Under the initiative by the CBK, other financial payments services companies and commercial banks also removed charges for customers who move money between their mobile wallets and bank accounts.
Data shows that the amount of cash handled by the agents from March to December when the measures were in force was Sh4.49 trillion, more than the Sh4.34 trillion handled in the full year of 2019, highlighting the significance of the CBK directives.
The cash handled by the agents maintained a steady month on month rise from Sh357.37 billion in May to hit Sh605.69 billion in December— a record high for a month since Kenya started tracking mobile money transactions.
The gradual re-opening of the economy from July saw the cash handled by the mobile money agents cross the Sh400 billion mark in a month for the first time on the back of a rising demand for goods and services as sectors started the gradual return to normalcy.
The CBK ended the free transactions last December, a reprieve for telcos that had since March lost billions of shillings in user charges.
The measures were set to last for three months to June last year but the CBK extended them to December amid protests from the telcos.
Safaricom said that it lost Sh9 billion between January and June last year due to the free M-Pesa transfers, contributing to its posting a six per cent drop in net profit to Sh33.07 billion — the first in nine years.

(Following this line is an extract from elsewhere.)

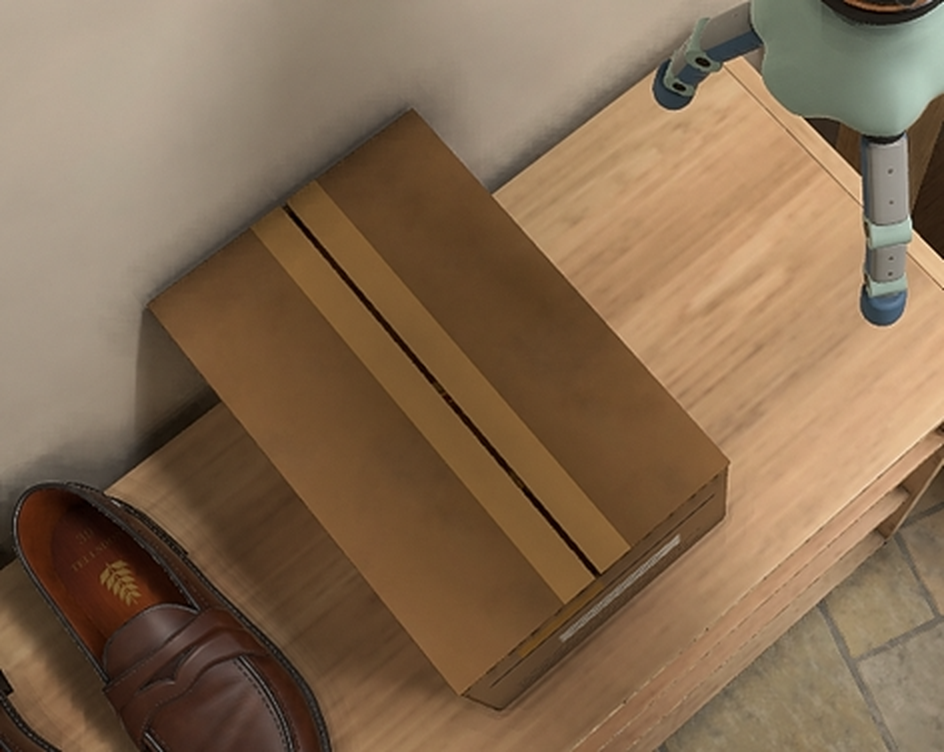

M-Pesa last month lowered the charges from Sh15 to Sh12 in a move aimed at maintaining customer numbers that had grown due to the free transactions.
Safaricom controls 98.8 per cent of customers, according to the Communications Authority of Kenya (CA), while Airtel Money and other service providers hold 1.2 per cent market share.
Mobile money agents handled Sh450.98 billion in July last year, a 14 per cent rise from Sh392.17 billion the previous month after easing of the restrictions, including resumption of domestic and foreign flights, allowing hotels to re-open and lifting the travel ban into and out of Nairobi and Mombasa.
The CBK is pushing for a seamless transfer of funds between Safaricom and Airtel, including the Lipa na M-Pesa payment service, in a move meant to lowers costs of transactions, enhance competition and maintain the rise in use of mobile platforms.
The banking regulator says that the interoperability in mobile transactions introduced in 2018 for sending money between Airtel and M-Pesa clients have not gone far enough to enable seamless transactions since it did not include merchants and agents.
In the formative years, mobile money platforms were primarily used for person-to-person cash transfers but are now used by businesses for payment of goods and services, a shift that has boosted their share in the national economy.